Once a weight class that Japan dominated globally, the final day of the three-day tournament at Tokyo Metropolitan Gym only served to confirm a dismal state of affairs.
Japan entered four men in the weight division, and none were present on the podium when the medals were awarded. The best that Japan could do was a seventh-place finish by Kaihan Takagi.
“I’m sure that people think that [Japan] is weak in the 100-kilogram class. We have no choice but to try desperately,” said Takagi, although he seemed to lack a sense of crisis.
The situation manifested itself when, for the first time ever, Japan did not enter anyone in the 100-kilogram class at the world championships in August. At the Asian Games in South Korea the following month, it was the lone weight division out of the 14 for men and women in which Japan failed to win a medal.

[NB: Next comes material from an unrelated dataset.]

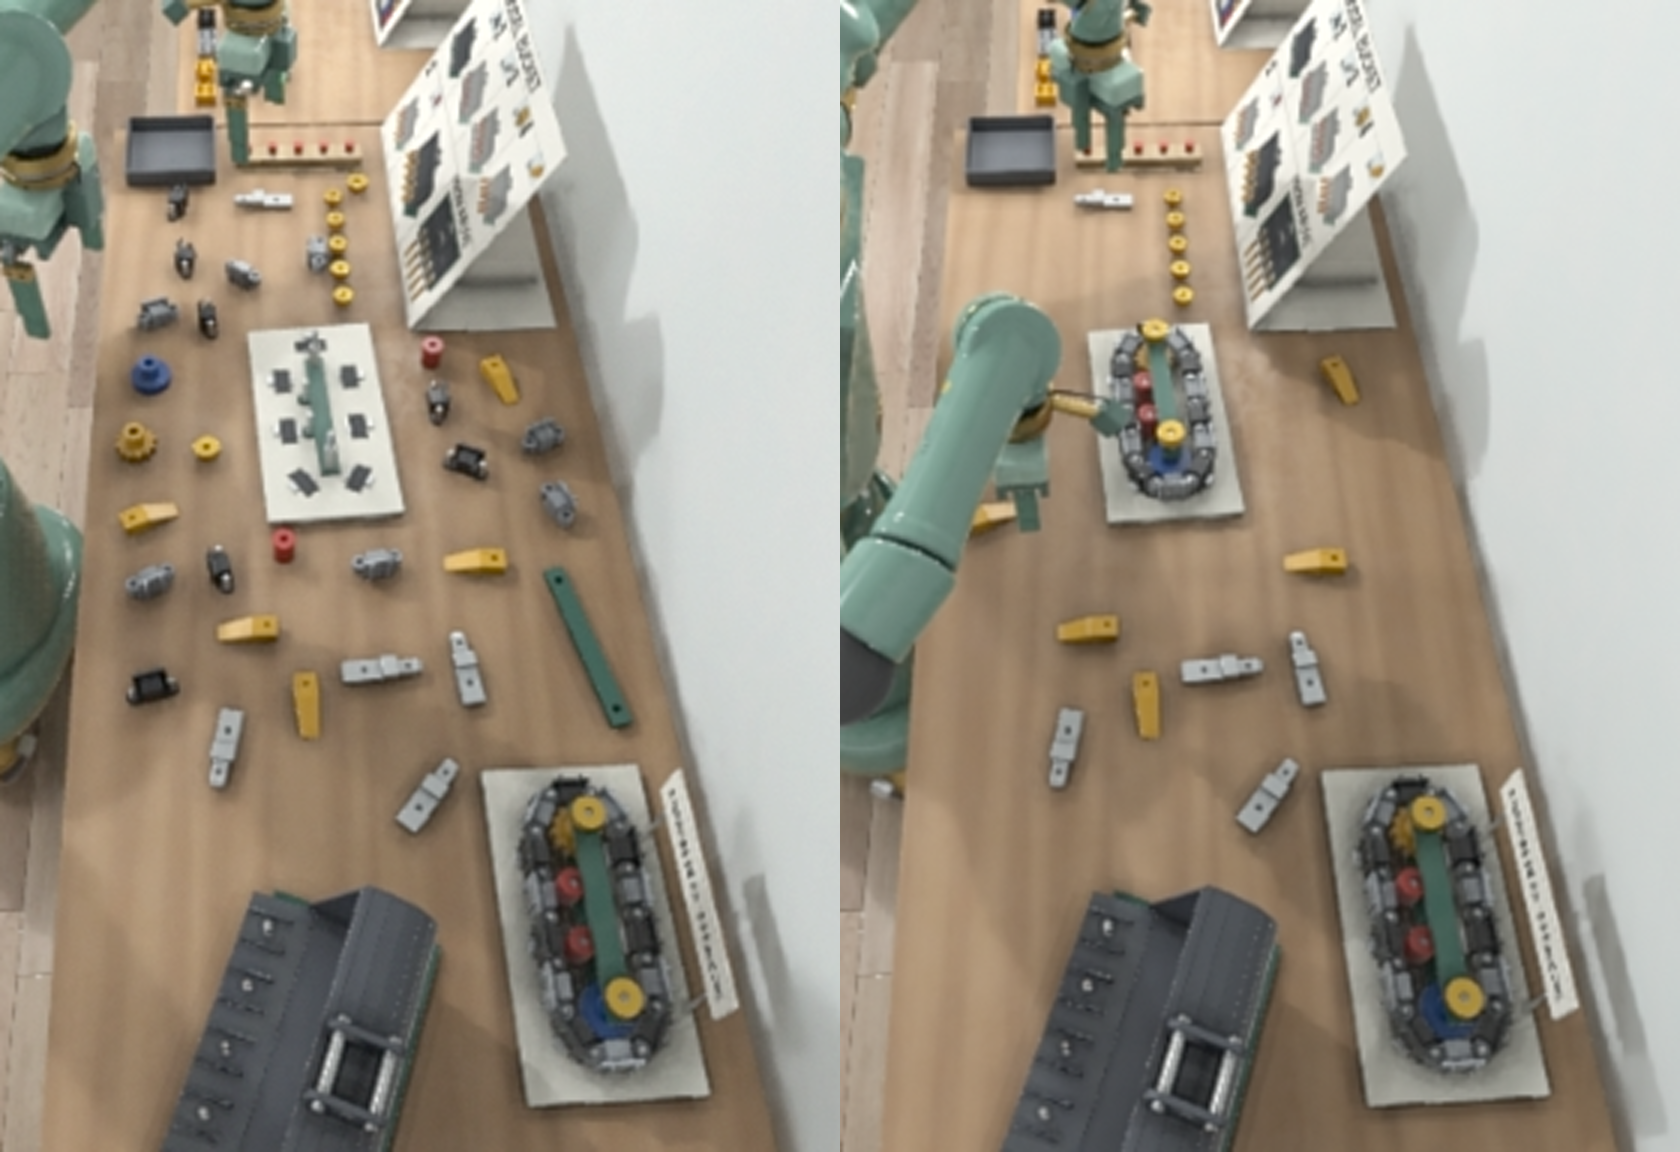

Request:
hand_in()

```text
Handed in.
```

“It’s pitiful that not sending anyone [to the world championships] has had no effect,” said former 100-kilogram world champion and current Japan heavyweight coach Keiji Suzuki.
Suzuki could only watch as the team members were pushed around by the foreign opponents and racked up losses one after the other.
“They didn’t use any techniques, and I have no idea what they were trying to do,” Suzuki said.
For the Rio de Janeiro Olympics, which are less than two years away, the top 22 in the world rankings earn berths. The highest-ranked Japanese at 100 kilograms is currently No. 35 Ryunosuke Haga, who lost in the second round Sunday.
In other action Sunday, Nami Inamori won Japan’s lone gold medal, defeating high schooler Sara Asahina in all-Japanese final of the women’s over-78-kilogram class.
Daiki Nishiyama won the silver medal in the men’s 90-kilogram division, while Ruika Sato was runner-up in the women’s 78-kilogram class.